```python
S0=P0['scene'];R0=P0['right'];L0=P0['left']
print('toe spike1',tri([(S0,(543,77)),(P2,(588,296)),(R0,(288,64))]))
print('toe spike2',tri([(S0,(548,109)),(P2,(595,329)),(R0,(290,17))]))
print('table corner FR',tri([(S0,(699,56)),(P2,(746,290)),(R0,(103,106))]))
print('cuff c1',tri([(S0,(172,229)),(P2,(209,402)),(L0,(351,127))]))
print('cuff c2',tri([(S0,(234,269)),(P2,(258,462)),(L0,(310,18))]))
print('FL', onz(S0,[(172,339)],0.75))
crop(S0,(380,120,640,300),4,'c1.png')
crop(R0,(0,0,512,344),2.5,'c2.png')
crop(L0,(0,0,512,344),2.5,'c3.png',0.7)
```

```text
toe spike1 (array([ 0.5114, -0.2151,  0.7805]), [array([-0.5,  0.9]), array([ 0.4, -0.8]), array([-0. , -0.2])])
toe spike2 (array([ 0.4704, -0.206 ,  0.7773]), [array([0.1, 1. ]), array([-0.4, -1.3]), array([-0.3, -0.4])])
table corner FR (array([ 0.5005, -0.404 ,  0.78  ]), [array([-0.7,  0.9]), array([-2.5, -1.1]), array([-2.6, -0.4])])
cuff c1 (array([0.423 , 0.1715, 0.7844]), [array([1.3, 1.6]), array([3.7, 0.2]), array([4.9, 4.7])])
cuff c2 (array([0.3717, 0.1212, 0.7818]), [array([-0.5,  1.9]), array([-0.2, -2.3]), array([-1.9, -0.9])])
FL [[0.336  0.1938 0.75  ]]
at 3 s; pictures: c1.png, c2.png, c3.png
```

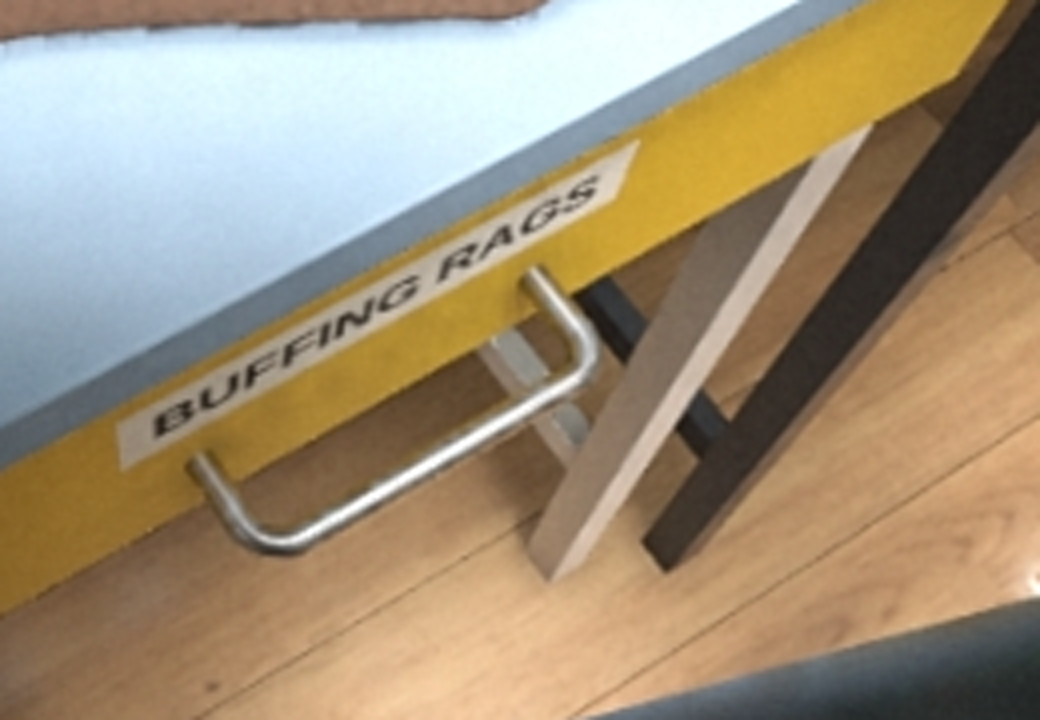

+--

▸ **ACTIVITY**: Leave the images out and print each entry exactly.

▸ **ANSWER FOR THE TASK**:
```python
S0=P0['scene'];R0=P0['right'];L0=P0['left']
print('toe spike1',tri([(S0,(543,77)),(P2,(588,296)),(R0,(288,64))]))
print('toe spike2',tri([(S0,(548,109)),(P2,(595,329)),(R0,(290,17))]))
print('table corner FR',tri([(S0,(699,56)),(P2,(746,290)),(R0,(103,106))]))
print('cuff c1',tri([(S0,(172,229)),(P2,(209,402)),(L0,(351,127))]))
print('cuff c2',tri([(S0,(234,269)),(P2,(258,462)),(L0,(310,18))]))
print('FL', onz(S0,[(172,339)],0.75))
crop(S0,(380,120,640,300),4,'c1.png')
crop(R0,(0,0,512,344),2.5,'c2.png')
crop(L0,(0,0,512,344),2.5,'c3.png',0.7)
```

```text
toe spike1 (array([ 0.5114, -0.2151,  0.7805]), [array([-0.5,  0.9]), array([ 0.4, -0.8]), array([-0. , -0.2])])
toe spike2 (array([ 0.4704, -0.206 ,  0.7773]), [array([0.1, 1. ]), array([-0.4, -1.3]), array([-0.3, -0.4])])
table corner FR (array([ 0.5005, -0.404 ,  0.78  ]), [array([-0.7,  0.9]), array([-2.5, -1.1]), array([-2.6, -0.4])])
cuff c1 (array([0.423 , 0.1715, 0.7844]), [array([1.3, 1.6]), array([3.7, 0.2]), array([4.9, 4.7])])
cuff c2 (array([0.3717, 0.1212, 0.7818]), [array([-0.5,  1.9]), array([-0.2, -2.3]), array([-1.9, -0.9])])
FL [[0.336  0.1938 0.75  ]]
at 3 s; pictures: c1.png, c2.png, c3.png
```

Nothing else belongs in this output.